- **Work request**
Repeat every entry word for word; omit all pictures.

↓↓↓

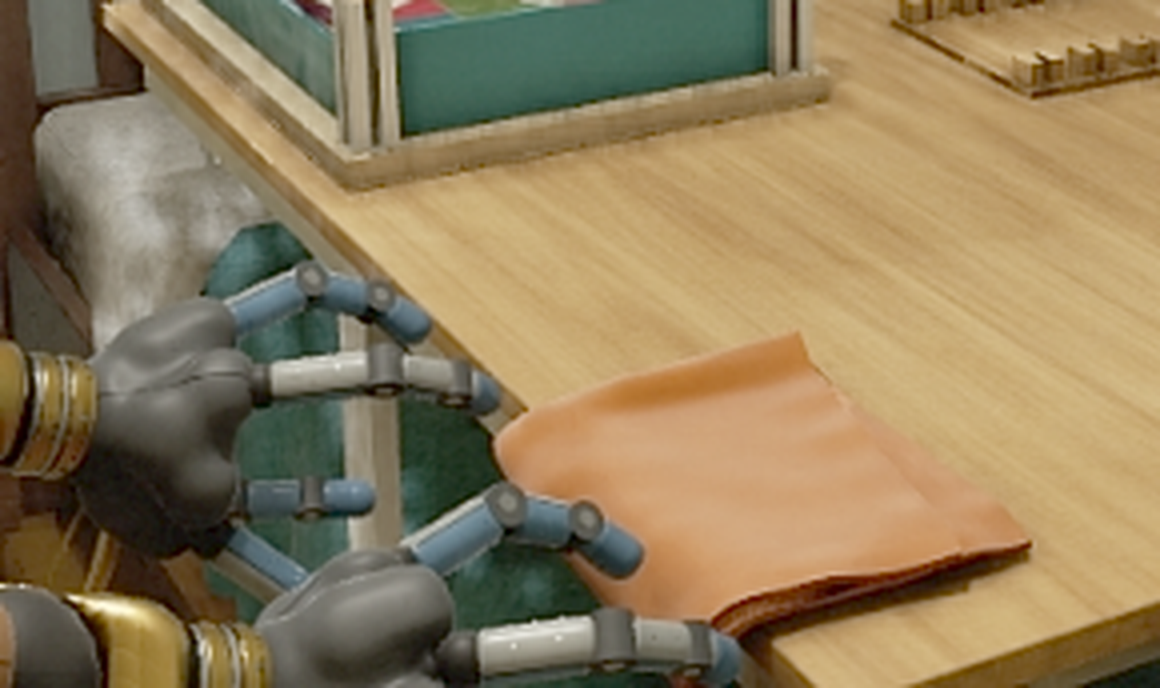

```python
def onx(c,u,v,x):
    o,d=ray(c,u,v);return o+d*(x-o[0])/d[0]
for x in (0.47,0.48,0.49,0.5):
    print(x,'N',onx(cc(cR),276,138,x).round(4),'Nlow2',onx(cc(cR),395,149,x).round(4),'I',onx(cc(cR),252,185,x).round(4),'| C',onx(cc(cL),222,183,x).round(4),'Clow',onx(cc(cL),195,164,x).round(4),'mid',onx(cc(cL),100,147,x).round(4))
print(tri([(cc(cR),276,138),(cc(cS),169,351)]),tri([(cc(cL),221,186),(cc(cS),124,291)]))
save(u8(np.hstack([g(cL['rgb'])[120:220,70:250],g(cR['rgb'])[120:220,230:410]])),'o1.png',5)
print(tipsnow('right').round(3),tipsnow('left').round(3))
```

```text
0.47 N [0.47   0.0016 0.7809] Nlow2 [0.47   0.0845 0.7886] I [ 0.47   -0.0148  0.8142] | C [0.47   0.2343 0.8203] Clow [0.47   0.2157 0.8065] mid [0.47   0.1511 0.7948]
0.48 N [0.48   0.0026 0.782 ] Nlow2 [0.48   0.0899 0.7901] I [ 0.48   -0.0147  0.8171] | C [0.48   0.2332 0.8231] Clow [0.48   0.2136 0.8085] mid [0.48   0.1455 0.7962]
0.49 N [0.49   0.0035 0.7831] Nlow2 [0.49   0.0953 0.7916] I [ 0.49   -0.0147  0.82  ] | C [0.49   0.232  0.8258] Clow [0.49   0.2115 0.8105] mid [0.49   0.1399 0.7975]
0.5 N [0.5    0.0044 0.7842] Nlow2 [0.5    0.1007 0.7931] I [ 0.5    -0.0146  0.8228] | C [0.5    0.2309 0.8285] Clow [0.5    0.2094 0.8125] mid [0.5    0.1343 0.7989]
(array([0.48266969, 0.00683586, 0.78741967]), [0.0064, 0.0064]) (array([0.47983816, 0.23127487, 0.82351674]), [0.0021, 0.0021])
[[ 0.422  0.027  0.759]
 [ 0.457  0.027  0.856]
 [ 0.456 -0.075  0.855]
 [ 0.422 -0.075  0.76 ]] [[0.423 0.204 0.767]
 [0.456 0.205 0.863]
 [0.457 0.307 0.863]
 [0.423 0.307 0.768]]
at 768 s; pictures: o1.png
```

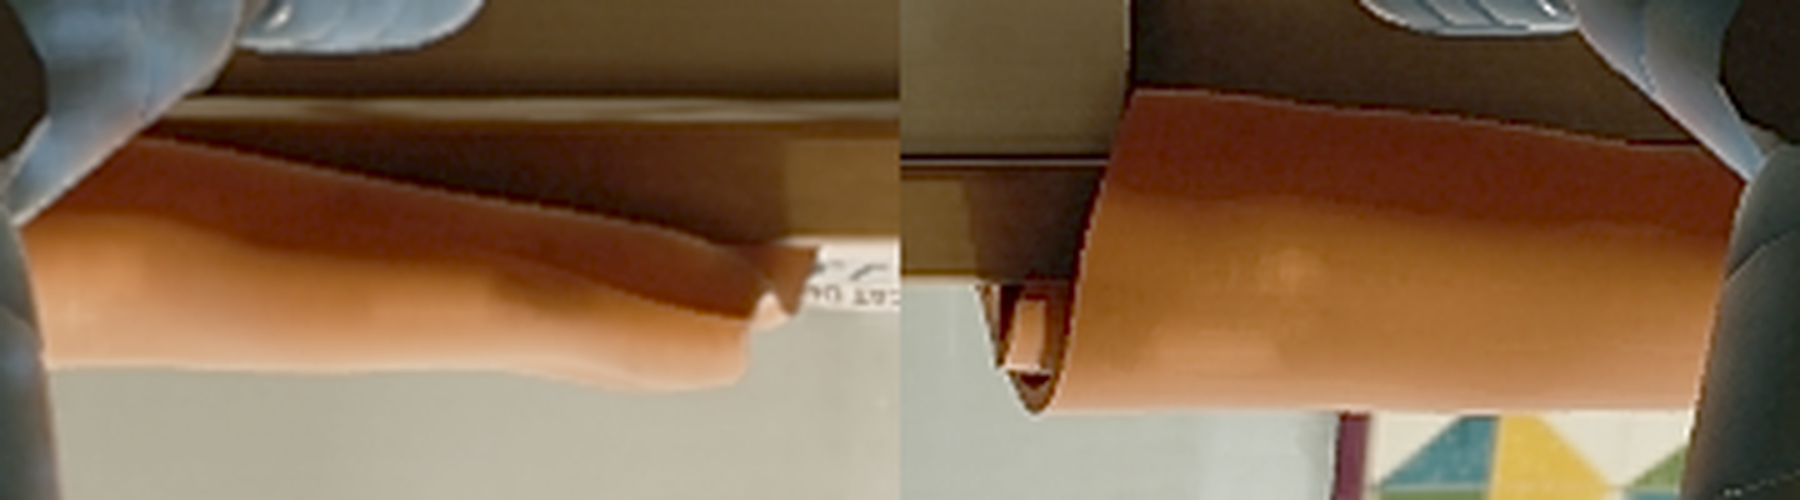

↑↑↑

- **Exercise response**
```python
def onx(c,u,v,x):
    o,d=ray(c,u,v);return o+d*(x-o[0])/d[0]
for x in (0.47,0.48,0.49,0.5):
    print(x,'N',onx(cc(cR),276,138,x).round(4),'Nlow2',onx(cc(cR),395,149,x).round(4),'I',onx(cc(cR),252,185,x).round(4),'| C',onx(cc(cL),222,183,x).round(4),'Clow',onx(cc(cL),195,164,x).round(4),'mid',onx(cc(cL),100,147,x).round(4))
print(tri([(cc(cR),276,138),(cc(cS),169,351)]),tri([(cc(cL),221,186),(cc(cS),124,291)]))
save(u8(np.hstack([g(cL['rgb'])[120:220,70:250],g(cR['rgb'])[120:220,230:410]])),'o1.png',5)
print(tipsnow('right').round(3),tipsnow('left').round(3))
```

```text
0.47 N [0.47   0.0016 0.7809] Nlow2 [0.47   0.0845 0.7886] I [ 0.47   -0.0148  0.8142] | C [0.47   0.2343 0.8203] Clow [0.47   0.2157 0.8065] mid [0.47   0.1511 0.7948]
0.48 N [0.48   0.0026 0.782 ] Nlow2 [0.48   0.0899 0.7901] I [ 0.48   -0.0147  0.8171] | C [0.48   0.2332 0.8231] Clow [0.48   0.2136 0.8085] mid [0.48   0.1455 0.7962]
0.49 N [0.49   0.0035 0.7831] Nlow2 [0.49   0.0953 0.7916] I [ 0.49   -0.0147  0.82  ] | C [0.49   0.232  0.8258] Clow [0.49   0.2115 0.8105] mid [0.49   0.1399 0.7975]
0.5 N [0.5    0.0044 0.7842] Nlow2 [0.5    0.1007 0.7931] I [ 0.5    -0.0146  0.8228] | C [0.5    0.2309 0.8285] Clow [0.5    0.2094 0.8125] mid [0.5    0.1343 0.7989]
(array([0.48266969, 0.00683586, 0.78741967]), [0.0064, 0.0064]) (array([0.47983816, 0.23127487, 0.82351674]), [0.0021, 0.0021])
[[ 0.422  0.027  0.759]
 [ 0.457  0.027  0.856]
 [ 0.456 -0.075  0.855]
 [ 0.422 -0.075  0.76 ]] [[0.423 0.204 0.767]
 [0.456 0.205 0.863]
 [0.457 0.307 0.863]
 [0.423 0.307 0.768]]
at 768 s; pictures: o1.png
```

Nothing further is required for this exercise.